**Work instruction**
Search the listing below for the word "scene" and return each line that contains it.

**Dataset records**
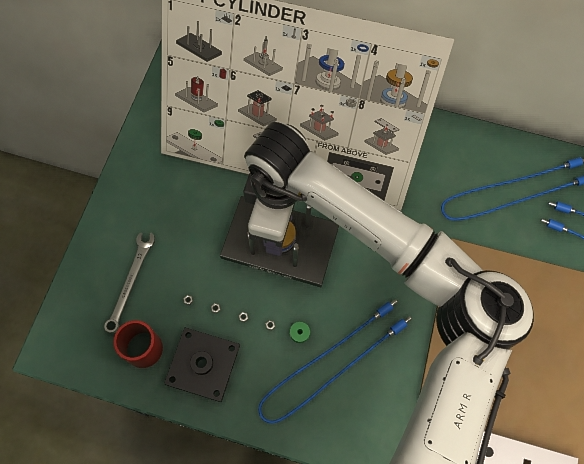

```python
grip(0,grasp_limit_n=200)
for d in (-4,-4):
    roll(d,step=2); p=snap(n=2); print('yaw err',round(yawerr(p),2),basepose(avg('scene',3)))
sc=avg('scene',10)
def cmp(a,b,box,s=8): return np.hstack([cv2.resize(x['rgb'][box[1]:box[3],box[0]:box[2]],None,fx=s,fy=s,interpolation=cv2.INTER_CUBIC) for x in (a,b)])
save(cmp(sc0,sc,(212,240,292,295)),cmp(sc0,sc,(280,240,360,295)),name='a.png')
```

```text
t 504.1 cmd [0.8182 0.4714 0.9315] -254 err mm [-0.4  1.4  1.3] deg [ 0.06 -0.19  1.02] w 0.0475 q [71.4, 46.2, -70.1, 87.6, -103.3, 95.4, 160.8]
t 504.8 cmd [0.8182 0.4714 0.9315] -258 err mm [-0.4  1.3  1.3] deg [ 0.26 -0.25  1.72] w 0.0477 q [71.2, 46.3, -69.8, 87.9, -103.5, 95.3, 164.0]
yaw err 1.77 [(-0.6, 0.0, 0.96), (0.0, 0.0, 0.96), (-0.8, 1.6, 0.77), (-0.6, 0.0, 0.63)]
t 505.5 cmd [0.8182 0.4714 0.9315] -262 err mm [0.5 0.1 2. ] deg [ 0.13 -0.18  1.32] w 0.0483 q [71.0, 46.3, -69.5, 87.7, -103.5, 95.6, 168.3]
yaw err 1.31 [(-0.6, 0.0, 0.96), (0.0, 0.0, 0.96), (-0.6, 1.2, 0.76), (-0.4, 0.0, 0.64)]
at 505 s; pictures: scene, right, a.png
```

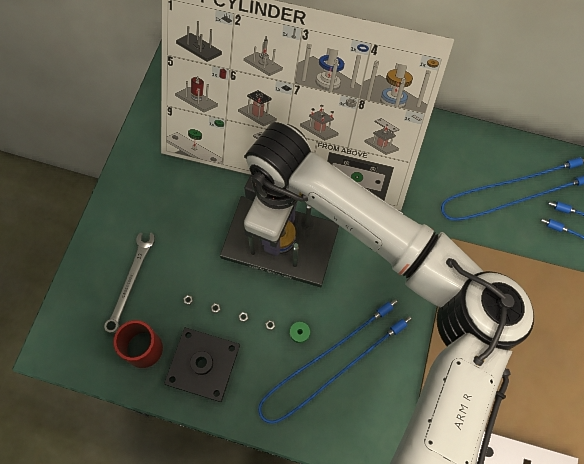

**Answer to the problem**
    roll(d,step=2); p=snap(n=2); print('yaw err',round(yawerr(p),2),basepose(avg('scene',3)))
sc=avg('scene',10)
at 505 s; pictures: scene, right, a.png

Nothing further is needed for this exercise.